2. Implementation of Load Limiting/Modulation: The Generac system uses contactors (load managers 14a) for simple on/off switching. The Tesla patent explicitly teaches "controlling charging current" to "control the maximum load drawn from the power grid or generator". Recognizing that some high-demand loads (like an oven or battery charger) could benefit from reducing power rather than complete disconnection, a PHOSITA would be motivated to replace or augment Generac's on/off contactors with load limit devices (like the patent's "load limit module 43" with "current control circuit 44") that can actively limit the power supplied to a load, as exemplified by the Tesla charger. The patent itself notes, "a nonessential load such as a vehicle battery charger turned off or limited to prevent any overload."

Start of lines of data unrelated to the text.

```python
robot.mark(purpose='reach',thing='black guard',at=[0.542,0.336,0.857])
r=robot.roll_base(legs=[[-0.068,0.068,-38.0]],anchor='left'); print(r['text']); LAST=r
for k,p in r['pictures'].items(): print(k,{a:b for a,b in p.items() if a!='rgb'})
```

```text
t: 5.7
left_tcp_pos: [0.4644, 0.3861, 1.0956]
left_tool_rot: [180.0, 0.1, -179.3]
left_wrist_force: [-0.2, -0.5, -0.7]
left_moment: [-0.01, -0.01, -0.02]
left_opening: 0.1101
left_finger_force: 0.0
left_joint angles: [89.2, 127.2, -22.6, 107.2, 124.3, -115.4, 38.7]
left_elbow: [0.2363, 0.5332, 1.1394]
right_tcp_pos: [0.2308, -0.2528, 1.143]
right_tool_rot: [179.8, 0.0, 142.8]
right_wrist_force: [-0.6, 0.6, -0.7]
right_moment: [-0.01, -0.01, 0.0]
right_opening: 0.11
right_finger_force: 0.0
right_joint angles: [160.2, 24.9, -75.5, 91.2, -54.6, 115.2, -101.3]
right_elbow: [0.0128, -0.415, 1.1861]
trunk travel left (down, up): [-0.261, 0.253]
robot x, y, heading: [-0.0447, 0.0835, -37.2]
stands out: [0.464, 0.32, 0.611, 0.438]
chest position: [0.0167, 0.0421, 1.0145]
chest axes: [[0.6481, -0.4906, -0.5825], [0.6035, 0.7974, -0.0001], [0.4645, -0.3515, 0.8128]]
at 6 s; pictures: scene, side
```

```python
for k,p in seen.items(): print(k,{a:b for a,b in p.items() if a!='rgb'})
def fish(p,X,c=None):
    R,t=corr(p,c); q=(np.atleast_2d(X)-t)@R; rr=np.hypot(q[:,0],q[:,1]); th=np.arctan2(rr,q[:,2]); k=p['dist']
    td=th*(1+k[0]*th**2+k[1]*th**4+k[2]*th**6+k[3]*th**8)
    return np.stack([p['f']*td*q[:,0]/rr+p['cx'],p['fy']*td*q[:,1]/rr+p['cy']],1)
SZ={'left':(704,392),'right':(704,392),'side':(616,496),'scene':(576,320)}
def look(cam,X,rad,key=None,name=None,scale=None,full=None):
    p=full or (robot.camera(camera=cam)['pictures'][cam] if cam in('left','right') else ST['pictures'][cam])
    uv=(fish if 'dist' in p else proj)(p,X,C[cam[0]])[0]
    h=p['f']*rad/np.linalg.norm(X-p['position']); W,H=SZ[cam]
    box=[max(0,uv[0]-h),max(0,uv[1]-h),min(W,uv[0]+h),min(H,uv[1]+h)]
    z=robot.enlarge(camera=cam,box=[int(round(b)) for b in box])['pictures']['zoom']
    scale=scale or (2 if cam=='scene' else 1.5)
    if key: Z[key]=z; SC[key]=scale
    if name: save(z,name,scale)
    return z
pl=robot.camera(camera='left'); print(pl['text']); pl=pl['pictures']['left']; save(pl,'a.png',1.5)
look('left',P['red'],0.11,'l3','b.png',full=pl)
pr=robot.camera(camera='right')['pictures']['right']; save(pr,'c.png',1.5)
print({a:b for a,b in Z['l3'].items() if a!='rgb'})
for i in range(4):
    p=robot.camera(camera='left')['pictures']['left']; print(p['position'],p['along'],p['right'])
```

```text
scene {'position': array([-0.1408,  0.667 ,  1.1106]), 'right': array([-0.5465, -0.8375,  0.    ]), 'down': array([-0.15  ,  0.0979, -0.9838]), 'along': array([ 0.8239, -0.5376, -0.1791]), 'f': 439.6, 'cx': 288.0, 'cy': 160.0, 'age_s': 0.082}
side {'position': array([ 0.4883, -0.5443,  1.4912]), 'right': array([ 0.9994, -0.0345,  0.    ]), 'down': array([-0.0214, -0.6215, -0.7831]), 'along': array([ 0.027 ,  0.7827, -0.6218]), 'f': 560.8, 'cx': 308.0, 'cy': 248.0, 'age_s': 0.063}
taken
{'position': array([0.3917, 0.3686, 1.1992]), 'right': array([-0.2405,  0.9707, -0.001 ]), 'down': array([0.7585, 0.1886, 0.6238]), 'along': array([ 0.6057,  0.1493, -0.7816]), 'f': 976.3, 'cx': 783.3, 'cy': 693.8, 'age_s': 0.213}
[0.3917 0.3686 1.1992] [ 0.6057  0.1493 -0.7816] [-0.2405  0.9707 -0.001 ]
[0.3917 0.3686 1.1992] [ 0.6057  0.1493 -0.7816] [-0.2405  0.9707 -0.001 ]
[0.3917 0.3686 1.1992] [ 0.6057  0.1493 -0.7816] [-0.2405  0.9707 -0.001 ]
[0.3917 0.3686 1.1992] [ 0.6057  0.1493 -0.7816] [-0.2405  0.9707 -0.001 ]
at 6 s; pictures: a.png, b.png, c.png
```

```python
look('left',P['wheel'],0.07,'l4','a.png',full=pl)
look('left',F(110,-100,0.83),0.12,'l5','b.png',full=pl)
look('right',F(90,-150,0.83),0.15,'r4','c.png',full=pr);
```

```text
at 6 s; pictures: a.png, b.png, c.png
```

3. Continuous Optimization and Predictive Control: While Generac focuses on preventing damage via reactive shedding, the combination with Tesla's dynamic load control based on various factors (e.g., battery temperature/charge) would naturally lead to a system that continuously compares available power to required load and makes adjustments not only for overload prevention but also for "optimum output for improved efficiency." The patent discusses "monitoring and recording parameters e.g. the operation of various loads" to learn load characteristics, which would enable more sophisticated predictive and optimizing control, building on the basic dynamic control taught by Tesla.

Conclusion:

A PHOSITA, faced with the recognized drawbacks of the reactive load shedding in the Generac system, would find a clear motivation to incorporate the proactive load control and limiting principles taught by the Tesla publication. By combining the Generac system's architecture for backup power and prioritized load management with Tesla's methods for intelligently controlling and limiting the power drawn by specific loads, the PHOSITA would arrive at the proactive, intelligent load control system claimed in US11967857. This combination would directly address the problem of preventing overloads before they occur and provide a more efficient and reliable power management system.